A Uni High student (right) watches as a local boy from the DREAAM House program tastes fruit during an activity.
A Uni High student (right) watches as a local boy from the DREAAM House program tastes fruit during an activity.

On December 12, a number of University Laboratory High School (Uni High) students from the Students for a Better World (S4BW) club stayed after school in hopes of making the world a better place for twenty or so local boys. Mostly African Americans, the young boys were from the DREAAM House (Driven to Reach Academic Achievement for Males) program. Part of the Uni-DREAAM Connect partnership, the after-school outreach has this as its short-term goal: to expose young boys to fun and exciting learning opportunities, as well as mentoring. Its long-term goal? To reinforce academics, thus improving the youngsters' achievement so they can successfully navigate the educational pipeline from kindergarten to college.

Local DREAAM House boys experience how liquid nitrogen can impact various materials.
Local DREAAM House boys experience how liquid nitrogen can impact various materials.

The activities introduced the boys to some of the more quirky aspects of science. For instance, the youngsters were invited to participate in an experiment; after eating a piece of candy called Miracle Berries, it briefly impacted their taste buds; making sour things, such as lemons and strawberries, taste sweet. Another activity consisted of several demonstrations by Uni’s chemistry teacher, David Bergandine, who exposed the boys to the wonders of liquid nitrogen. For instance, a bouncy rubber ball became brittle and shattered into pieces when "bounced" after a brief bath in the stuff. Bergandine also did an activity showing the boys the impact of liquid nitrogen on other materials. For example, when immersed in liquid nitrogen, a balloon shriveled as the air molecules contracted, then grew large again as the air molecules expanded after waming up warmed again. The same thing happed to metal objects when immersed in liquid nitrogen.  

Ana Rosu interacts with a young African-American boy as a part of the Uni-DREAAM Connect Initiative's after-school program.
Ana Rosu interacts with a young African-American boy as a part of the Uni-DREAAM Connect Initiative's after-school program.

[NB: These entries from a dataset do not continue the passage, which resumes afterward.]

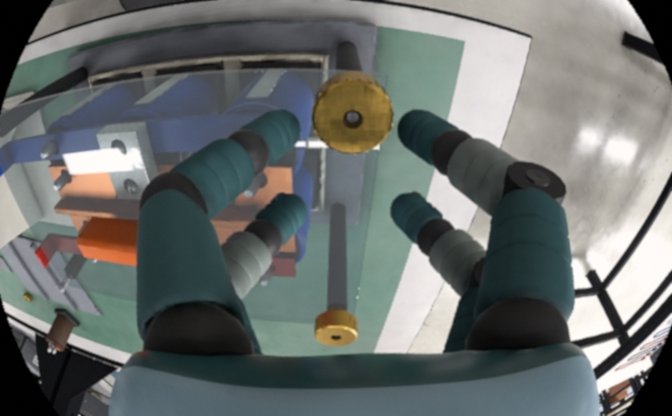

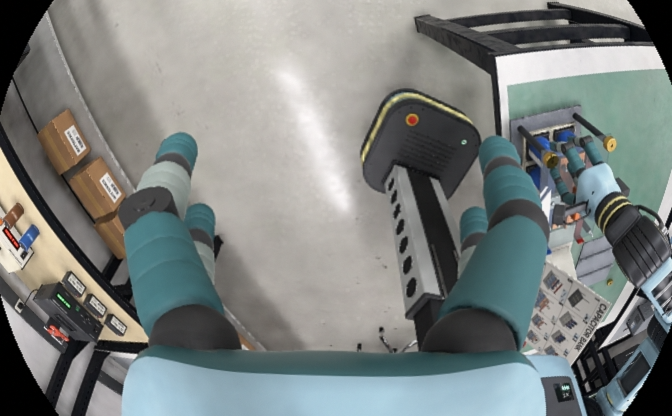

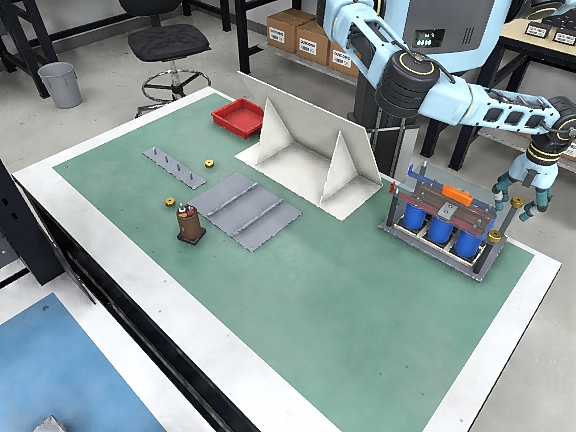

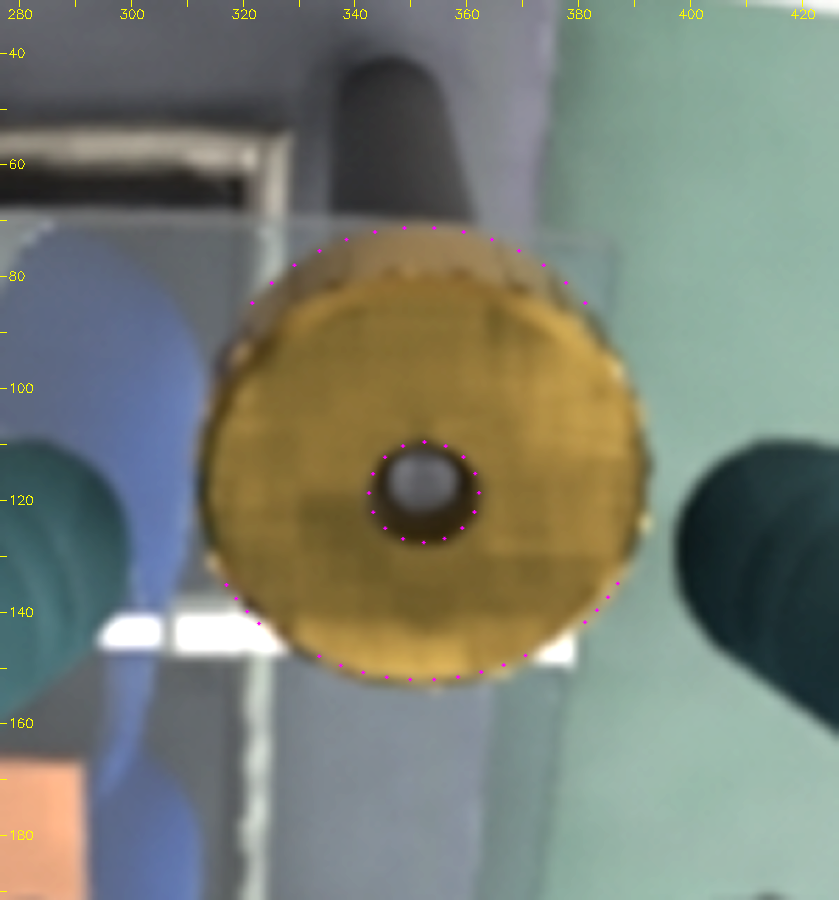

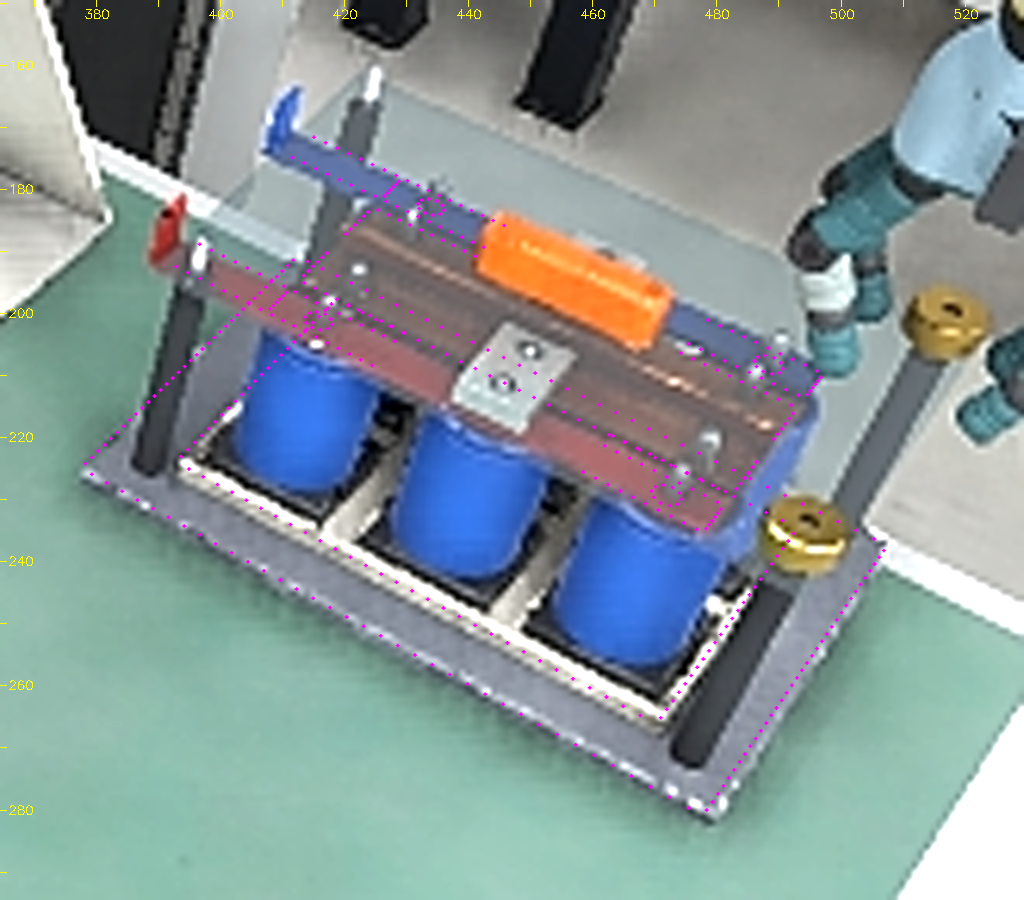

Uni-DREAAM Connect is the brainchild of Uni High senior Ana Rosu (after prompting by Uni teacher Kathy Rodems who required a service learning component as part of her gender studies class). Rodems originally contacted Champaign-Urbana organizations, arranging for students in her class to volunteer in the community. According to Rodems: "Our Gender Studies course focuses on a range of social justice issues. I incorporated service learning into the curriculum because I wanted to help students understand the course theories and concepts through first-hand experiences. I also wanted opportunities for students to become advocates. My hope is that the service learning experience will help strengthen their civic, social, and emotional skills."

So to fulfill this requirement, Ana initially volunteered 10–15 hours at DREAAM House. Founded by Tracy Dace, the program is a “community impact organization with a justice-informed mission,” that seeks to “reduce the achievement and opportunity gaps among boys and young men,” according to the organization’s website.

Uni chemistry teacher David Bergandine demonstrates to the youngsters that liquid nitrogen can make metal molecules denser, thereby making the metal itself contract.
Uni chemistry teacher David Bergandine demonstrates to the youngsters that liquid nitrogen can make metal molecules denser, thereby making the metal itself contract.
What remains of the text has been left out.